In this study, the ERA5 datasets with a higher time and space resolution were used for initialization to drive WRF for tropospheric correction to improve the efficiency of the simulation. This reduced the run time of WRF simulation to up to one-sixth of that of FNL_WRF. To further assess the corrective effects, the performances of ERA5_WRF were evaluated by comparing them with FNL_WRF, ERA5, and GACOS in different scenarios.

Those approaches were applied in cases with different tropospheric conditions. We come to the following conclusions for ERA5_WRF:

• Regarding the benefits of the 1 h resolution of data sources, ERA5_WRF performed better in the case of large hourly variation.
• Effective simulation of WRF contributed to better performance of ERA5_WRF in terms of the corrective effects in interferograms with a large content of tropospheric delay, both for the elevation-dependent delay and spatially correlated delay.
• In areas with a highly complex topography, users need to consider the balance between improvement in accuracy and the complexity of the correction when using ERA5_WRF.

The same microphysical schemes were used for the simulation of WRF in this paper. The cumulus parameterization is turned on at 3 km, and it is controversial whether to use the cumulus parameterization below 4 km [69]. It depends on specific applications. In future research, for specific regions and atmospheric conditions, it is valuable for research and recommendation of the parameterization of microphysical schemes.
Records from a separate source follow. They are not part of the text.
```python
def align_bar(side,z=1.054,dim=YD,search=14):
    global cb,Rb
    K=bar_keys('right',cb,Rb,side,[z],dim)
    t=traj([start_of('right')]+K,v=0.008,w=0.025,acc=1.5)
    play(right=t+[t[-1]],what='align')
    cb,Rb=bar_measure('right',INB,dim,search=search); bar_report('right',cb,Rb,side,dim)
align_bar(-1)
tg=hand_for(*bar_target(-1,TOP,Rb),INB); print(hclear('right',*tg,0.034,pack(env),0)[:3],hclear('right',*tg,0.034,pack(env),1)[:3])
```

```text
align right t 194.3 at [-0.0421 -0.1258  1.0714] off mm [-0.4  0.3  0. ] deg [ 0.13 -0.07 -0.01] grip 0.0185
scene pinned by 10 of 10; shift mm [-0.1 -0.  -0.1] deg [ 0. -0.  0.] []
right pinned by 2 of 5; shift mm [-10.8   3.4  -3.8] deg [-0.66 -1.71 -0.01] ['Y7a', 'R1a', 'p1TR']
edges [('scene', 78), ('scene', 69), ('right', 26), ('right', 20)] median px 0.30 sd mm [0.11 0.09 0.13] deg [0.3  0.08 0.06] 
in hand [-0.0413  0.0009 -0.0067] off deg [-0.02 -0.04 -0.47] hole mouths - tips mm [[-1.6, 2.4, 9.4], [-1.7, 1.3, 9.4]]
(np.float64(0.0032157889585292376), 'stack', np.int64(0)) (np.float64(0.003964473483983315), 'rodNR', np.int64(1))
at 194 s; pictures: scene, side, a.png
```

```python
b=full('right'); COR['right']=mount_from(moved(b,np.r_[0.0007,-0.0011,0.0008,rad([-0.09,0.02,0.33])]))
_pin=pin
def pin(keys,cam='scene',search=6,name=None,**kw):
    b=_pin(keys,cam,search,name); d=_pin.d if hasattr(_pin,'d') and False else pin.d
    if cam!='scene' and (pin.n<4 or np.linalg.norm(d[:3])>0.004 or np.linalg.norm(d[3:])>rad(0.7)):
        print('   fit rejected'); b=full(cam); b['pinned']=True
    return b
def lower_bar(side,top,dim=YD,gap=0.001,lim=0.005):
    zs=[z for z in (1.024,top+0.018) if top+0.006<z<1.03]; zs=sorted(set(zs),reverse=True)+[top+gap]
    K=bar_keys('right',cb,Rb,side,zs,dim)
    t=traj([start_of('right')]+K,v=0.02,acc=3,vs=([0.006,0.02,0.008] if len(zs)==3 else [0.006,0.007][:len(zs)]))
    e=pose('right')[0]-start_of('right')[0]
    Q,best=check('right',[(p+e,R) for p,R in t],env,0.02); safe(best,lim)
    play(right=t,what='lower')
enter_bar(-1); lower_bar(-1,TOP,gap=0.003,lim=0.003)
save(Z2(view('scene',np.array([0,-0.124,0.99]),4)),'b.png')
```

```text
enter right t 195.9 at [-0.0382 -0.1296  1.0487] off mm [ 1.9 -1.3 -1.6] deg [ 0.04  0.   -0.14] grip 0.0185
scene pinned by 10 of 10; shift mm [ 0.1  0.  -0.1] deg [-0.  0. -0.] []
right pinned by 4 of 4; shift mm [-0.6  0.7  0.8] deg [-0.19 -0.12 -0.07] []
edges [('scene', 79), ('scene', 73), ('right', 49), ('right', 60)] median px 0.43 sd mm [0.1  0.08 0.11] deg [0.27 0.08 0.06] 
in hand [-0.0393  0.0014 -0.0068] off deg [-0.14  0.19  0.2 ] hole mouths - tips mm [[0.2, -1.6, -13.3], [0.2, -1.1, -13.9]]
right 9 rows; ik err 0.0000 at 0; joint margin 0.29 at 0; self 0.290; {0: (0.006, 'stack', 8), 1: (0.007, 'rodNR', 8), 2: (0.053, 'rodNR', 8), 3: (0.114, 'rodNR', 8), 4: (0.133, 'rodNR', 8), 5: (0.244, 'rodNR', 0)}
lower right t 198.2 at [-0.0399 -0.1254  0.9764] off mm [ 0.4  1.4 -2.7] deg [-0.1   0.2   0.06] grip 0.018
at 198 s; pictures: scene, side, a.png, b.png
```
Additionally, it is useful for higher precision correction and wider use of ERA5_WRF.

WRF can flexibly change data sources and conduct appropriate downscaling processing by simulating atmospheric motion. It is a good choice for tropospheric correction when other higher quality data appear in the future. The significantly improved efficiency of simulation and better overall performance reported here promise the widespread use of WRF in multi-temporal InSAR.